Well Dearies, I had a wonderful time this weekend.
I went to a Rocky-Roll show, which I know you kids just love that kind of music. To be honest with you, it was just an eensie bit loud, and I couldn't really make out the words, but I'm sure that the nice young man on the stage with the fake blood and chainsaw was singing about something nice. Just one question, and perhaps you kids can answer this for your Auntie, do all Rock shows have chainsaws and fake blood? I've only ever been to two, the one this weekend and one a while ago for some gentleman named Osborne (can't remember his first name). He didn't have a chainsaw, but he did bite the head off a small animal, though I assumed he was just hungry. That's why I brought some granola bars to this show, because if they got hungry I thought they might want something a little healthier than a bat-head to snack on.
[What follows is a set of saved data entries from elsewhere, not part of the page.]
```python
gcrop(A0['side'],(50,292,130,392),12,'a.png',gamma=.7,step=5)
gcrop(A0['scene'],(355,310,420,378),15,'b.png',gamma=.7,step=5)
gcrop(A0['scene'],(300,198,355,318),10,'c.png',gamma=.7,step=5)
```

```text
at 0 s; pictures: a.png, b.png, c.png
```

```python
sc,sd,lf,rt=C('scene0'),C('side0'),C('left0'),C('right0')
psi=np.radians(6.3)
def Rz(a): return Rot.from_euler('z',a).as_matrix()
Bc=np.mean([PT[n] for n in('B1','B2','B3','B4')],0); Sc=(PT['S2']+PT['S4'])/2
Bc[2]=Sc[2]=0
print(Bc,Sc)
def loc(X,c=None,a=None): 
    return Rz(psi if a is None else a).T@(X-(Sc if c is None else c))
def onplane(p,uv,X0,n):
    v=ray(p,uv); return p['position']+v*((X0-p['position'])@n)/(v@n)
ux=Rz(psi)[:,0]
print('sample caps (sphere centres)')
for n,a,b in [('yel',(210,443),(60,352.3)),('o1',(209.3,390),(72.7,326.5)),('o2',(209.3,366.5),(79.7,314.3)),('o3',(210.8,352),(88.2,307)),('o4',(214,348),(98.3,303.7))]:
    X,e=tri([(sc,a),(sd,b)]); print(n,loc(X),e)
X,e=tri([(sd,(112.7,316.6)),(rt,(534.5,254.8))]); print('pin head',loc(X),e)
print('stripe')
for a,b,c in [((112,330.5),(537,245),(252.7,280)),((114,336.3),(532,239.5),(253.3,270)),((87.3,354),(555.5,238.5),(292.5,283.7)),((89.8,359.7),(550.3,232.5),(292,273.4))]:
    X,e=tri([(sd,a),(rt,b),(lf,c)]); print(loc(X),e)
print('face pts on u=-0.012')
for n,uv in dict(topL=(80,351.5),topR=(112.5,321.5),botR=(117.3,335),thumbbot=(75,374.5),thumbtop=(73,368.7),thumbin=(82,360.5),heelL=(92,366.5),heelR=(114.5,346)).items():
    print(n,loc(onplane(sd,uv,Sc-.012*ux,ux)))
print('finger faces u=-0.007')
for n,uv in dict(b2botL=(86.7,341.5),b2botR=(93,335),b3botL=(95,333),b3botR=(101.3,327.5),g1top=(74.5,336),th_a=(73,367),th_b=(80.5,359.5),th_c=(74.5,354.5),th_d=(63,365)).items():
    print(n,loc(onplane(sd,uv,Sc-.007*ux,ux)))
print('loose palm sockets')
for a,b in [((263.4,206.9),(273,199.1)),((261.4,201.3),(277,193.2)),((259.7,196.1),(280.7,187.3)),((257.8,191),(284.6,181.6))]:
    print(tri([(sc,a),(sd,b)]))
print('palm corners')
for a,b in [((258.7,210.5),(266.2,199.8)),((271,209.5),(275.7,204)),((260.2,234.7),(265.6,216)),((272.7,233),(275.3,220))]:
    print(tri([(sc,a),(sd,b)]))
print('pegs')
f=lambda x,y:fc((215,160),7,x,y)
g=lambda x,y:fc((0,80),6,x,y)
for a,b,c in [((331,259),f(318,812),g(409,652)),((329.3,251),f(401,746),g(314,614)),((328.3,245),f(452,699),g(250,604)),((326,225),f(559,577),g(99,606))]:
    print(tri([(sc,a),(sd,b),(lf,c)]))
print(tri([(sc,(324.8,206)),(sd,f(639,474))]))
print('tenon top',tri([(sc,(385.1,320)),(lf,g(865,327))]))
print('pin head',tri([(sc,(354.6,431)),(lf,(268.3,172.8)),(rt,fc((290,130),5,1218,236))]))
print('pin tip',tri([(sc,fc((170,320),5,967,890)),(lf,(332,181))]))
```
Plus they have fiber, and although I hate to do it, the grunting made me think the poor dear was a little (ahem) constipated. Anyway, it was a fantastic time, I think; I don't quite remember all of it. This nice gentlemen named Snake bought me a club-soda, then things got a little hazy. When I woke up the next morning, Snake was whimpering to be unbound. This happens sometimes, dears. Apparently Snake wanted to play some "Grown-Up Games", and thought he would give me something called a Roofie to help lower my inhibitions. Next time he should really check with your Auntie first, because A) I don't have that many inhibitions and B) he should really find out what kind of games I play with Grown-ups. All I know is apparently, thanks to him, I wasn't coherent enough to find out his "Safe-Word", which is not something you kids need to worry about. Snake will remember that next time, though. After all, he has that lengthy hospital stay to think about it. Friday, May 18. 2007God Needs You To Send Me Money!
Well Dearies, I'm sorry.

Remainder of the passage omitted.